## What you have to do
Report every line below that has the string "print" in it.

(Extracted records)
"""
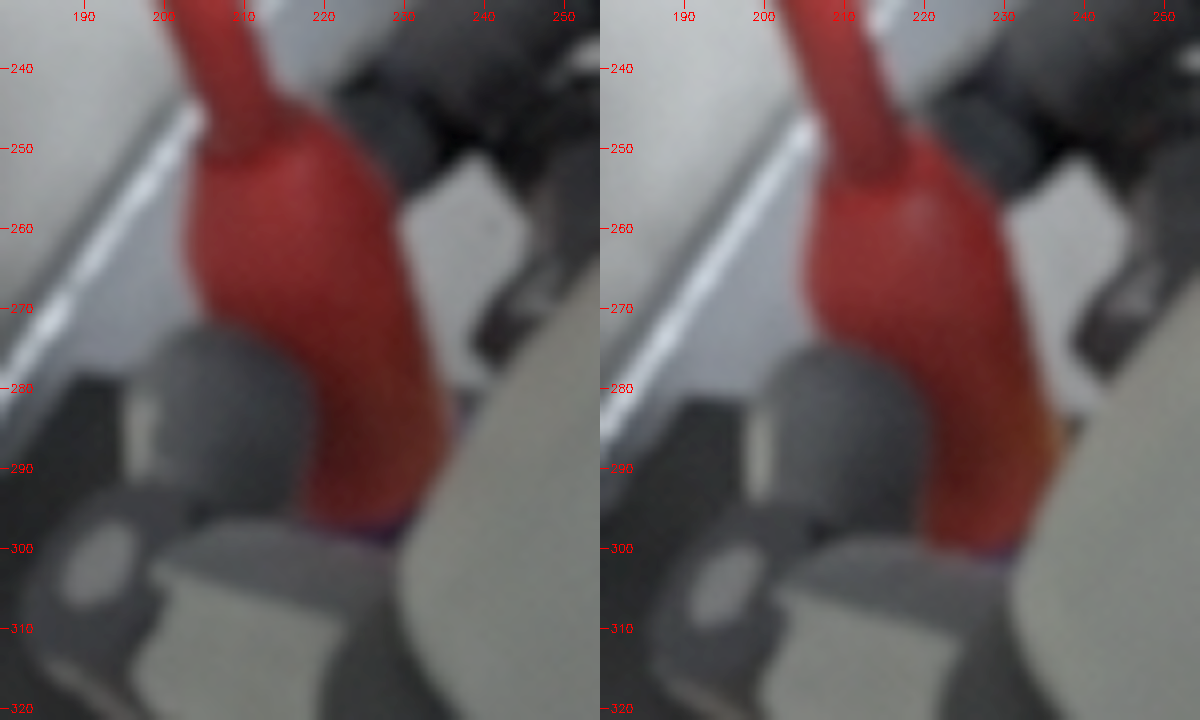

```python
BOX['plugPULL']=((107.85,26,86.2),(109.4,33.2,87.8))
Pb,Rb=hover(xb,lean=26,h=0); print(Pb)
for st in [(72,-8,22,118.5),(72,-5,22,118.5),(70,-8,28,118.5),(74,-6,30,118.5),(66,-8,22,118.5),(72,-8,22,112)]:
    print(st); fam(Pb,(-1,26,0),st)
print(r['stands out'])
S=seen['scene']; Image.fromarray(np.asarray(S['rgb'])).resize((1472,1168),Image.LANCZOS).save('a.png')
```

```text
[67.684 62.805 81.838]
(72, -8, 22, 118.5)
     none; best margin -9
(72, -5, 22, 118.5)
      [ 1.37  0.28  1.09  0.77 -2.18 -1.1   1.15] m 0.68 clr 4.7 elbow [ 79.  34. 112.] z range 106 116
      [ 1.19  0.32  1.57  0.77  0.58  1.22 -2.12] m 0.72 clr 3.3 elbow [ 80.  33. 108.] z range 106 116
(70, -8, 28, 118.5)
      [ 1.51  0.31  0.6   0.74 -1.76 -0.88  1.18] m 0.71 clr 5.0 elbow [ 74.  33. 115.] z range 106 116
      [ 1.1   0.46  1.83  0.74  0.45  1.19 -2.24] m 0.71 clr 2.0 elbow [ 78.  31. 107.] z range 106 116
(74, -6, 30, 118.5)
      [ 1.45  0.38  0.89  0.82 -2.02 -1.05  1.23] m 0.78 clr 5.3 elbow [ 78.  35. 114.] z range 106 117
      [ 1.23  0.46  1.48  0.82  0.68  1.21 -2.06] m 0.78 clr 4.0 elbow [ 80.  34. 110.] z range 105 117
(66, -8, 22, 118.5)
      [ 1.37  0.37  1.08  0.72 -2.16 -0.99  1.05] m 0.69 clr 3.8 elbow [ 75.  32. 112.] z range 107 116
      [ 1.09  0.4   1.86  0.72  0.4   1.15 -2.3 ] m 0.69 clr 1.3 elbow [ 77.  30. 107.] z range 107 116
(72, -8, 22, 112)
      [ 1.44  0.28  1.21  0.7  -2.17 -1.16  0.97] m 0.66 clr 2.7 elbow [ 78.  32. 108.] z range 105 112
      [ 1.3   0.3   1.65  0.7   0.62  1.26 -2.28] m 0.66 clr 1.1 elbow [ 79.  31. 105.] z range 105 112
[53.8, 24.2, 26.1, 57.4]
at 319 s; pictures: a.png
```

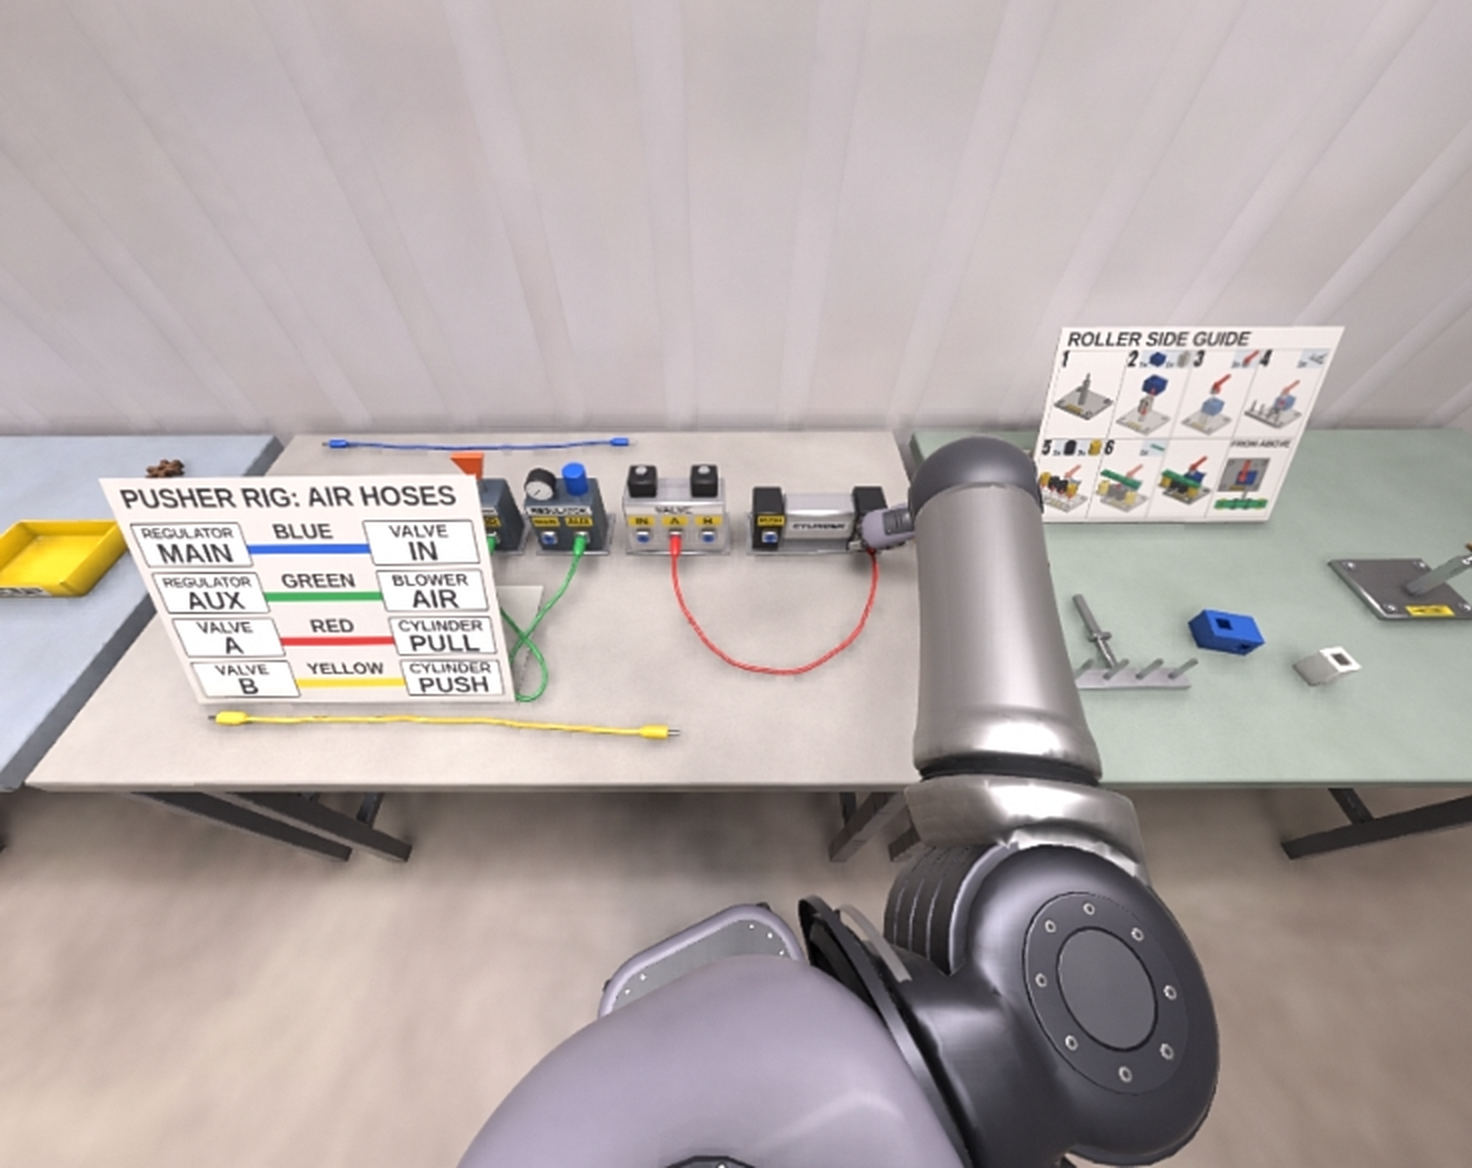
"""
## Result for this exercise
Pb,Rb=hover(xb,lean=26,h=0); print(Pb)
    print(st); fam(Pb,(-1,26,0),st)
print(r['stands out'])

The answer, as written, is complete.